Copyright ©1995, Gene Levinson and The World & I
Images on this Web page ©1994 by Xiaoyuan Tu of the University of Toronto.
This article originally appeared in the June 1995 issue of The World & I Magazine, a Washington Times periodical. The text of the article was posted to the comp.ai.alife and comp.ai newsgroups on July 24, 1995 by the author with the kind permission of the editors of The World & I. Web version by Craig Reynolds, last updated July 31, 1995.

Fishes of the Silicon Sea

by Gene Levinson

Self-governing artificial creatures open a new chapter in advanced robotics research.

Watch how those fish behave when the school catches a glimpse of the shark,'' says my underwater guide. In a moment, a leopard shark swims into view, and the smaller fish scatter as they attempt to evade the hungry predator. Down below, a bright blue and green predator closes in on its smaller prey.

My underwater guide is Demetri Terzopoulos, professor in the artificial intelligence group at the University of Toronto and fellow of the Canadian Institute for Advanced Research. With his students, Xiaoyuan Tu, Radek Grzeszczuk, and Tamer Rabie, Terzopoulos has created an undersea arena inhabited by functional, highly capable creatures. Tu, working with her mentor for over two years on the project, has been instrumental in creating this unique marine environment.

Here we find five highly authentic species, including angelfish, butterfly fish, clown fish, surgeonfish, and leopard sharks. All the species swim with grace, propelled by muscles that flex against the opposing force of the water. The leaves of an aquatic plant sway passively in the current produced as a large butterfly fish swims by it. These marine denizens have been endowed by their creators with binocular vision, with the two eyes seeing from slightly different perspectives, just as in real fishes. Each individual has a ``brain,'' complete with species-specific internal drives, or instincts, with which to negotiate the challenges to its survival in this sometimes- violent world. The artificial brains are also capable of rudimentary learning by trial and error [see sidebar].

Virtually genuine fishes

But these creatures do not exist in three-dimensional space, the undersea world has no reality, and behaviors, though lifelike, are not intended to precisely mimic those of a particular species. Instead, each creature has a virtual existence, being represented by patterns of electrons racing through the silicon circuitry of a small but powerful computer.

The textured, colorful images of the active denizens of the fish world are reminiscent of the realistic, animated images of the Tyrannosaurus and Velociraptors in the film version of Michael Crichton's science fiction novel Jurassic Park. Yet as realistic looking as they may be, the dinosaurs of Jurassic Park are mere graphic puppets that require highly skilled human animators to plot their motions from one second to the next. In contrast, each fish in this community, known as ARTIFICIAL FISH, exists as an independent, self-governing computer program.

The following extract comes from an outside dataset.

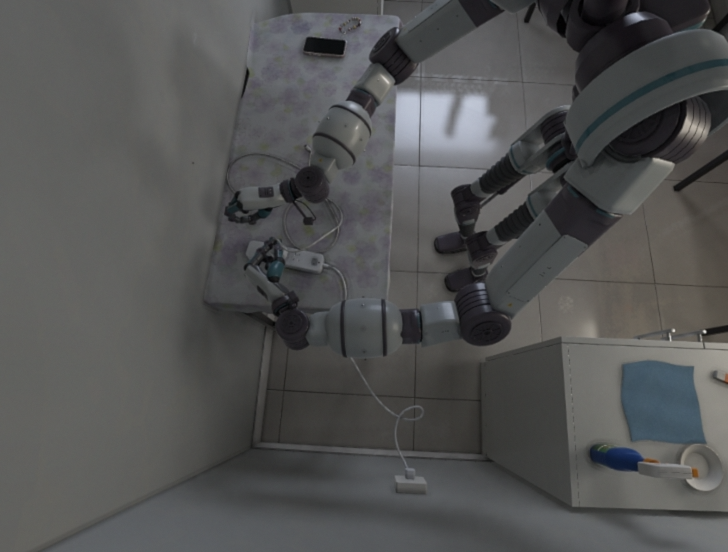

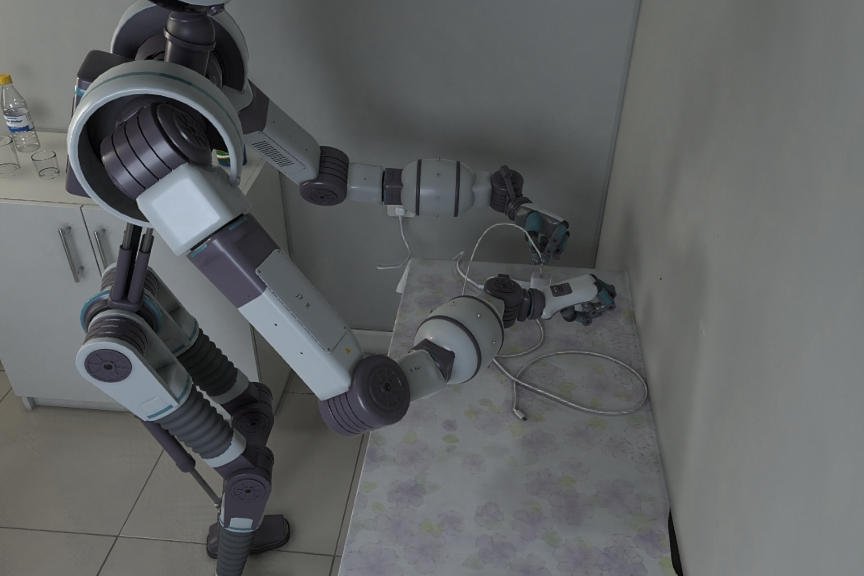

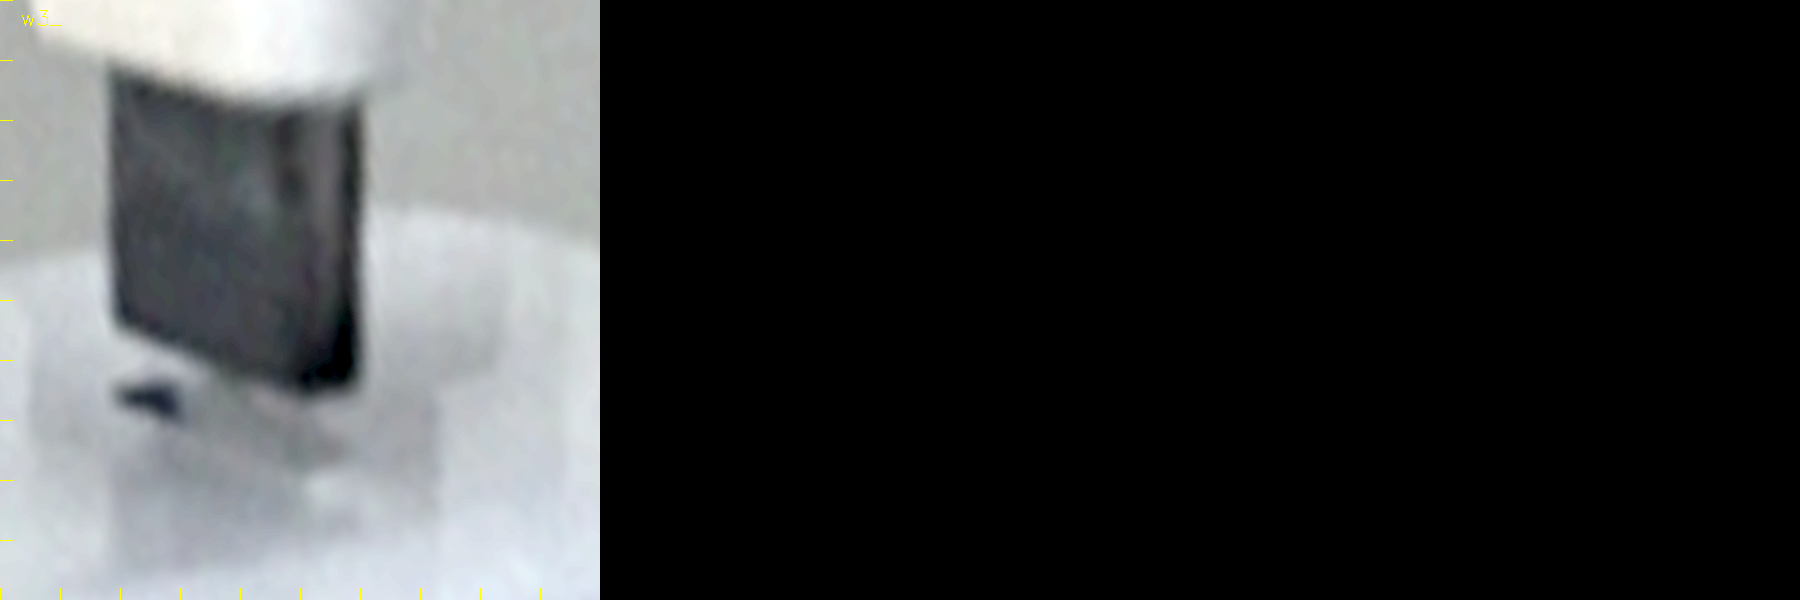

None of the action here is programmed in advance. When the program is initiated, the operator specifies only which fish are present and their initial locations. The creatures do the rest. Tu, who designed the behavior system, emphasizes that each fish is an autonomous agent, with actions driven by unique perceptions, instincts, and experiences. Each agent responds to a hierarchy of needs, and its brain considers the urgency of each situation. If there is an obstacle in the way, the fish will avoid it at all costs, as a collision could be fatal. Next come threats to survival, such as predators. If the need for food has been satisfied and no predators are in sight, it might check out another fish, perhaps a potential mate. Such autonomy is an important part of what distinguishes the fish from their Jurassic Park counterparts.

Artificial life

Development of the aquatic ecosystem embodied by ARTIFICIAL FISH marks a milestone in efforts to simulate living systems in computers. There is far more to this software than you would find in a video game.

To create fully autonomous fishes that exhibit a large repertoire of lifelike behaviors, the team has assembled_and, where necessary, invented_a large collection of innovative software techniques.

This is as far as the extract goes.